By late Sunday night, flows down the spillways had been reduced, but evacuees had yet to be told when they could go home. At no point, officials underscored, was the main dam itself compromised. However, the damaged spillways will soon be tested again. The state expects additional rainstorms will add to the coming springtime flow of melted snow from the high sierras.
In 2005, the outlet reports, “three environmental organizations—the Friends of the River, the South Yuba Citizens League, and the Sierra Club—warned federal officials that the earthen emergency spillway wasn’t capable of handling extreme flooding. But on the recommendation of state officials who balked at the cost of paving the emergency spillway, the feds tabled the matter.”
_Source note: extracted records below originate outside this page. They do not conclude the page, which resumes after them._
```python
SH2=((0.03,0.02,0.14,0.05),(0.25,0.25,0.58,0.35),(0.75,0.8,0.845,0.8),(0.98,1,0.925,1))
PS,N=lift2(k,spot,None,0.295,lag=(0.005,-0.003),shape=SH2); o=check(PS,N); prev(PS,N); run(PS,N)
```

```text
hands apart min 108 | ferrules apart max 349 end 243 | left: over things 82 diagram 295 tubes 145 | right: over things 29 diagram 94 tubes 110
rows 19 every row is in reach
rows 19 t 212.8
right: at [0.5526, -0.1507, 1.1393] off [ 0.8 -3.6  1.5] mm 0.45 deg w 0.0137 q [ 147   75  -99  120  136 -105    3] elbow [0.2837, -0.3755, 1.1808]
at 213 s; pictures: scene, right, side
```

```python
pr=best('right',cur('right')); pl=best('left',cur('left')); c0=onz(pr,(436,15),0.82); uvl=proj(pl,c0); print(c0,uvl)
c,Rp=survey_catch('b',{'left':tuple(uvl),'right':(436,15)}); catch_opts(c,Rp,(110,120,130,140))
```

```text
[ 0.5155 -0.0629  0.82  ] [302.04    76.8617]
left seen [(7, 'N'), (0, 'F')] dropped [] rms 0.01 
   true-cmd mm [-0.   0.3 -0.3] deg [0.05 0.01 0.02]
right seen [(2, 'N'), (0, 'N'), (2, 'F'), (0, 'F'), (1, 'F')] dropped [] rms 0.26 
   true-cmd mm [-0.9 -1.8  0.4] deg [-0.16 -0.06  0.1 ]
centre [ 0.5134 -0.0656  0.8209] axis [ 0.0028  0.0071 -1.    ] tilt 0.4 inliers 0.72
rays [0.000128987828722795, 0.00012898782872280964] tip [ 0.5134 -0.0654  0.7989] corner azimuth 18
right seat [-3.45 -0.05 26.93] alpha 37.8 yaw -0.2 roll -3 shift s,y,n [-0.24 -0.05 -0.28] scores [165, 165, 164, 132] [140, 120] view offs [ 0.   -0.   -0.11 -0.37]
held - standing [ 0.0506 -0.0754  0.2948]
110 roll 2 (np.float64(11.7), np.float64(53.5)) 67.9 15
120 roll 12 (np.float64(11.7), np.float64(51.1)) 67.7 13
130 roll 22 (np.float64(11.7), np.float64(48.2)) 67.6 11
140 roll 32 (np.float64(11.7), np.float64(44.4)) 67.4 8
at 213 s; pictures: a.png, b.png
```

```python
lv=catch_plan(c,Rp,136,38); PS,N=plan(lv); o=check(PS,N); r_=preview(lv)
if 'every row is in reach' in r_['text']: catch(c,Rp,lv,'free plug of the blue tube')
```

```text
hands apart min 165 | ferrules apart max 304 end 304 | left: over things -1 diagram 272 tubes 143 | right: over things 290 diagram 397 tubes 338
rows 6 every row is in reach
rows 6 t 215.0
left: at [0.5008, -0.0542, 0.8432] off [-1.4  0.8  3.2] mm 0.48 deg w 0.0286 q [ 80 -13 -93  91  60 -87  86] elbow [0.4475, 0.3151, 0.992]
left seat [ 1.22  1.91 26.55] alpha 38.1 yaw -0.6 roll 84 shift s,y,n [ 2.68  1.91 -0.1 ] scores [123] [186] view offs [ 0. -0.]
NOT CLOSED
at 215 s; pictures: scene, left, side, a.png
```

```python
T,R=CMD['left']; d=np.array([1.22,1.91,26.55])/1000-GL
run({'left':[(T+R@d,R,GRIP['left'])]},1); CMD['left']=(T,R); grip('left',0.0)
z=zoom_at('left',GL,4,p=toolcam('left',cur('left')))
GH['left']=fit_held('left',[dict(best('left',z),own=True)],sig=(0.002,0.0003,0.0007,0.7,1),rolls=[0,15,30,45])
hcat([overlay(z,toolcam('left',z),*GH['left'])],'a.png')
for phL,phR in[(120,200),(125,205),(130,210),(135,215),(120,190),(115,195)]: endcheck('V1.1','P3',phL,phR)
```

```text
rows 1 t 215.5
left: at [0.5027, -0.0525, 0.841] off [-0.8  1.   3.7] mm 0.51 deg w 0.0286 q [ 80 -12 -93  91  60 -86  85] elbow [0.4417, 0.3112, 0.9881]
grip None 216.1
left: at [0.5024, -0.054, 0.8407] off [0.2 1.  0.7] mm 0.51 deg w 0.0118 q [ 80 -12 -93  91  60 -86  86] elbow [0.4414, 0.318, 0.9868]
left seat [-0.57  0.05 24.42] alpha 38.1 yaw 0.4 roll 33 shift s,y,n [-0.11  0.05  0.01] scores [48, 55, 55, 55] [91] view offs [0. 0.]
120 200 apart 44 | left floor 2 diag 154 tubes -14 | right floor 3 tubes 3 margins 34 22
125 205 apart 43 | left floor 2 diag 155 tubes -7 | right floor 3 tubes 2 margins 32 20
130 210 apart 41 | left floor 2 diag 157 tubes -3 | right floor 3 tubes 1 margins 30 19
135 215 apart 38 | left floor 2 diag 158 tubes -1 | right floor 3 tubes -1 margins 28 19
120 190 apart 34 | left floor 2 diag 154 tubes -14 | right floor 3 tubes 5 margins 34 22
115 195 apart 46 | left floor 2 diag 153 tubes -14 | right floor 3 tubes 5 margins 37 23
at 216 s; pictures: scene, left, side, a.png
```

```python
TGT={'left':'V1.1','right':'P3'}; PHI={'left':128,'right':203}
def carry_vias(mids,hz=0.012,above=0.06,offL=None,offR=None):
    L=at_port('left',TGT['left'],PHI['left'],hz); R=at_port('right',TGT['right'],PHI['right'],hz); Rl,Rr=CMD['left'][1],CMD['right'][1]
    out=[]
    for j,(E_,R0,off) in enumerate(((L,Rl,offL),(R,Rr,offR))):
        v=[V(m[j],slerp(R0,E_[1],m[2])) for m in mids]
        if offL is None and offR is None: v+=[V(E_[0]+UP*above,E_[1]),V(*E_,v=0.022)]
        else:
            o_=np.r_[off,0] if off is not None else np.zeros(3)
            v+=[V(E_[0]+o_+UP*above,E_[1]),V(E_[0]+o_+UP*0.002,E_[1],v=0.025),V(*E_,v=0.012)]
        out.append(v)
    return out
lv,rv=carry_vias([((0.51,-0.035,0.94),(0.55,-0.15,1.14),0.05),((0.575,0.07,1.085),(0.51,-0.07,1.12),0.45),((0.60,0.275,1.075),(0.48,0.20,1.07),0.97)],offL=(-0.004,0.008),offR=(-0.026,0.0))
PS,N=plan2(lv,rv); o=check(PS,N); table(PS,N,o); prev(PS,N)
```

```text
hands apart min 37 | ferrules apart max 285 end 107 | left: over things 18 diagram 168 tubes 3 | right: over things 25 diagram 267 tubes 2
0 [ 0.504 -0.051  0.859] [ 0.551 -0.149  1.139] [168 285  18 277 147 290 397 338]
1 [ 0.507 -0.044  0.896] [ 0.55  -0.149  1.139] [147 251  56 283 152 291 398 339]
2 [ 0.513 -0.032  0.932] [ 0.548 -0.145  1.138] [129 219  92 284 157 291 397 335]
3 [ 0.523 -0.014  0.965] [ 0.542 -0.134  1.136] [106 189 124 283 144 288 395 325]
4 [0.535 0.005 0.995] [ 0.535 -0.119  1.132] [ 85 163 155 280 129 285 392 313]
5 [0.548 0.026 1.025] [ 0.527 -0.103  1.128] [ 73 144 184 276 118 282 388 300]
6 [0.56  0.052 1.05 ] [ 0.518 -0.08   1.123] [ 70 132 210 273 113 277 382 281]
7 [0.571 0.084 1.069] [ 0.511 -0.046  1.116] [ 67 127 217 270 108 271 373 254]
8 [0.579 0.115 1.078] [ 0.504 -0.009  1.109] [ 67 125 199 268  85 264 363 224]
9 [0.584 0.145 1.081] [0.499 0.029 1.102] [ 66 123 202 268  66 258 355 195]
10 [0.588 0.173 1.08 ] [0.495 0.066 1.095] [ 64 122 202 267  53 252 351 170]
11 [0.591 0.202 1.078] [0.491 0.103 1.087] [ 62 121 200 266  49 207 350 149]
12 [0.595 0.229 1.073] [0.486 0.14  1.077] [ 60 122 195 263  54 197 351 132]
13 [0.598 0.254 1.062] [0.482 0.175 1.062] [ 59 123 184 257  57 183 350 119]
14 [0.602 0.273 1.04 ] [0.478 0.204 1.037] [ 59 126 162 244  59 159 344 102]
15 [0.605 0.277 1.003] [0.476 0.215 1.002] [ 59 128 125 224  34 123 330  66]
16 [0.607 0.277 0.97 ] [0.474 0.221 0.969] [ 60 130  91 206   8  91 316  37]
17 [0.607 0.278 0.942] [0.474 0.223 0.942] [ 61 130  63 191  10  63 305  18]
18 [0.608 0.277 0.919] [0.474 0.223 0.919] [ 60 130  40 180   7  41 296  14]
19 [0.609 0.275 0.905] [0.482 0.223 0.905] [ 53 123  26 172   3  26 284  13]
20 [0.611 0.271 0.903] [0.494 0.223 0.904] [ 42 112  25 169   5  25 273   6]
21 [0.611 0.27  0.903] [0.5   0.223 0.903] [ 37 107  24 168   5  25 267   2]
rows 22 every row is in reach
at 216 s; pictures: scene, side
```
The same report observes that repairing the Oroville Dam doesn’t “fit neatly into [U.S. President] Trump’s $1-trillion prescription for infrastructure spending.” As the Atlantic analyses it, “Trump’s plan largely means privatizing infrastructure development through the use of tax credits. Armouring the Oroville Dam’s emergency spillway isn’t the kind of investment likely to lure profit-minded private developers.”
One of humanity’s oldest ways of storing renewable energy, dams to create reservoirs for hydroelectric generation or other purposes are prone to a number of downsides. Research last year found that reservoirs generate more greenhouse gases than previously calculated. Tree clearing for the 824-megawatt Muskrat Falls hydro reservoir in Newfoundland and Labrador is likely to release a pulse of toxins, including mercury, downstream. And last October, North Carolina experienced a brush with the same threat as Oroville, when heavy rain in the wake of Hurricane Matthew threatened for a time to breach a 1.2-billion-gallon coal ash pond at a retired thermal power station.
“The dam crisis has a number of implications,” blogs Ethan Elkind, an attorney who directs the climate program at the Center for Law, Energy and the Environment at UC Berkeley. “It reminds us once again that U.S. infrastructure is badly in need of repair and replace. The big wave of projects following World War II are now reaching the end of their useful lives, as the dam now symbolizes.”
As seriously for the future role of lower-carbon hydro energy, Elkind suggested, a “dam failure could undermine the case for more dam projects going forward. What Fukushima did to nuclear power could now be happening to dams.”
Back in Oroville, more rain was forecast for as early as Wednesday and through Sunday, according to the National Weather Service.”